Manual Redeployments
- Go to the service in the Coolify dashboard.
- Click Redeploy.
Or via the Coolify CLI:
coolify deploy --service linkden-api
coolify deploy --service linkden-webUpdating LinkDen
git pull origin main
# Push to your deployment branch, or manually redeploy in CoolifyDatabase: D1 vs. SQLite File
When running outside Cloudflare, Cloudflare D1 is not available. LinkDen uses Drizzle ORM with SQLite, which means you can use any SQLite-compatible driver:
| Environment | Database | Driver |
|---|---|---|
| Cloudflare Workers | D1 | drizzle-orm/d1 (built-in) |
| Docker / Coolify / Railway | SQLite file | better-sqlite3 or @libsql/client |
| Turso (managed libSQL) | Remote SQLite | @libsql/client |
To switch from D1 to a file-based SQLite driver, update the database initialization in packages/db/src/index.ts:
import { drizzle } from "drizzle-orm/better-sqlite3";
import Database from "better-sqlite3";
const sqlite = new Database(process.env.DATABASE_URL?.replace("file:", "") || "./data/linkden.db");
export const db = drizzle(sqlite);Or for libSQL (compatible with Turso for remote databases):
import { drizzle } from "drizzle-orm/libsql";
import { createClient } from "@libsql/client";
const client = createClient({
url: process.env.DATABASE_URL || "file:./data/linkden.db",
});
export const db = drizzle(client);Troubleshooting
Container exits immediately
Check the container logs in Coolify (click on the service, then Logs). Common causes:
- Missing required environment variables
- Port already in use
- Syntax error in Dockerfile
API cannot connect to the database
- Verify the
/datadirectory exists inside the container. - Check that the persistent volume is mounted correctly.
- Ensure
DATABASE_URLis set tofile:/data/linkden.db.

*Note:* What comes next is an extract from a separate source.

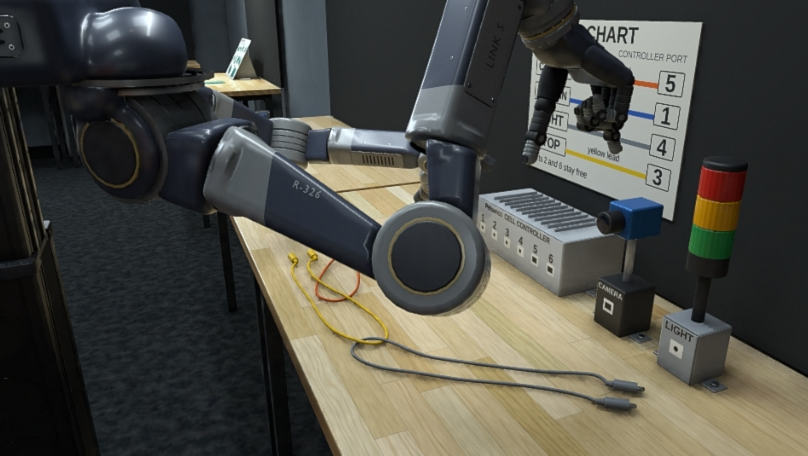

Web app shows "Failed to fetch" or API errors
- Verify
NEXT_PUBLIC_API_URLwas set correctly at build time. - Check that
CORS_ORIGINon the API matches the web app's domain. - Ensure the API service is running and healthy.
SSL certificate not provisioning
- DNS records must point to the Coolify server IP.

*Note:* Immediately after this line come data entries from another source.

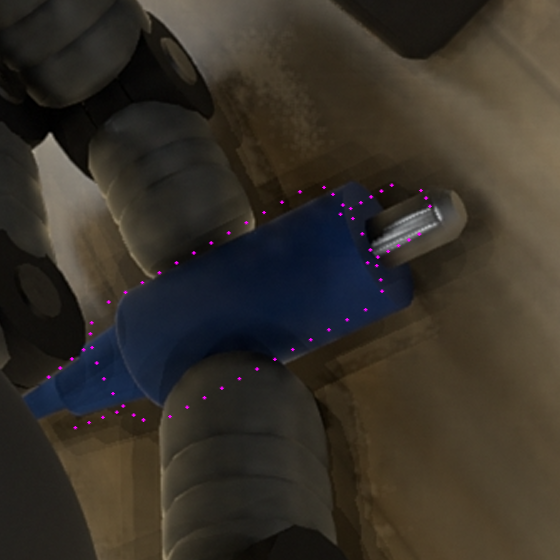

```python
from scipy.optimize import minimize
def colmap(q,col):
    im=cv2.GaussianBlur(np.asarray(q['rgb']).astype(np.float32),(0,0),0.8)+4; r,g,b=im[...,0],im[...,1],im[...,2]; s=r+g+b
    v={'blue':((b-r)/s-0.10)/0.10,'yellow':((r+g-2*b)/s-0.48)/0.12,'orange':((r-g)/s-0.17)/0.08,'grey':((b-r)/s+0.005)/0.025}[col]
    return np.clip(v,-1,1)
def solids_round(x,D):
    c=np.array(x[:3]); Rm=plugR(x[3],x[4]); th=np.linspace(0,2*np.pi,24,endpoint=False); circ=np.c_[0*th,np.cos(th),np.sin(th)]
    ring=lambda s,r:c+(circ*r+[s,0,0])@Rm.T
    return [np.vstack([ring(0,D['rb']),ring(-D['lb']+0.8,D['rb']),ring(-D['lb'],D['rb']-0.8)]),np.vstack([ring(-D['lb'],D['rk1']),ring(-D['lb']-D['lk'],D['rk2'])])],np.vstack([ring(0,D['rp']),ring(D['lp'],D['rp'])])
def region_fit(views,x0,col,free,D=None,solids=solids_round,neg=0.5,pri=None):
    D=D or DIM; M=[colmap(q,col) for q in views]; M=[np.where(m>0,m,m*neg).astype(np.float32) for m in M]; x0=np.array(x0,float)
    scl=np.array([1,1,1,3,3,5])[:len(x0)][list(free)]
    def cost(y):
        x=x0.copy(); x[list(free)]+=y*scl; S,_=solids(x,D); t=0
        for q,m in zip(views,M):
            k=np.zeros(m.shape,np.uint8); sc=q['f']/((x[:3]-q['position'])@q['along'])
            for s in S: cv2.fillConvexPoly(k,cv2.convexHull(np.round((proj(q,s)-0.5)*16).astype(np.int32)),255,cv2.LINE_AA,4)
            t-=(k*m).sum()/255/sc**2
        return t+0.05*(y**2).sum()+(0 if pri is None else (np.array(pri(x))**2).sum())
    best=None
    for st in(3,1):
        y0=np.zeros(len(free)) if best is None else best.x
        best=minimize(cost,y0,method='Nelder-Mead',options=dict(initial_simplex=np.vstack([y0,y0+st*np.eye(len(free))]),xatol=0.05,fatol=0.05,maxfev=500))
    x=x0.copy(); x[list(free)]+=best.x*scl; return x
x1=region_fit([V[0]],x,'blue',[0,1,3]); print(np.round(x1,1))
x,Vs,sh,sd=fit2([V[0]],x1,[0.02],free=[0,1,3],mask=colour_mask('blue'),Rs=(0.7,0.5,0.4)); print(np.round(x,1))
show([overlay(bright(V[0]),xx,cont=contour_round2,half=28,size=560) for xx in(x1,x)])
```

- Ports 80 and 443 must be open.
- Wait a few minutes for DNS propagation.
- Check Coolify logs for Let's Encrypt errors.
"Database is locked" errors
SQLite allows only one write at a time. Under heavy load:
- Enable WAL mode:
PRAGMA journal_mode=WAL; - Consider using Turso (managed libSQL) for better concurrency.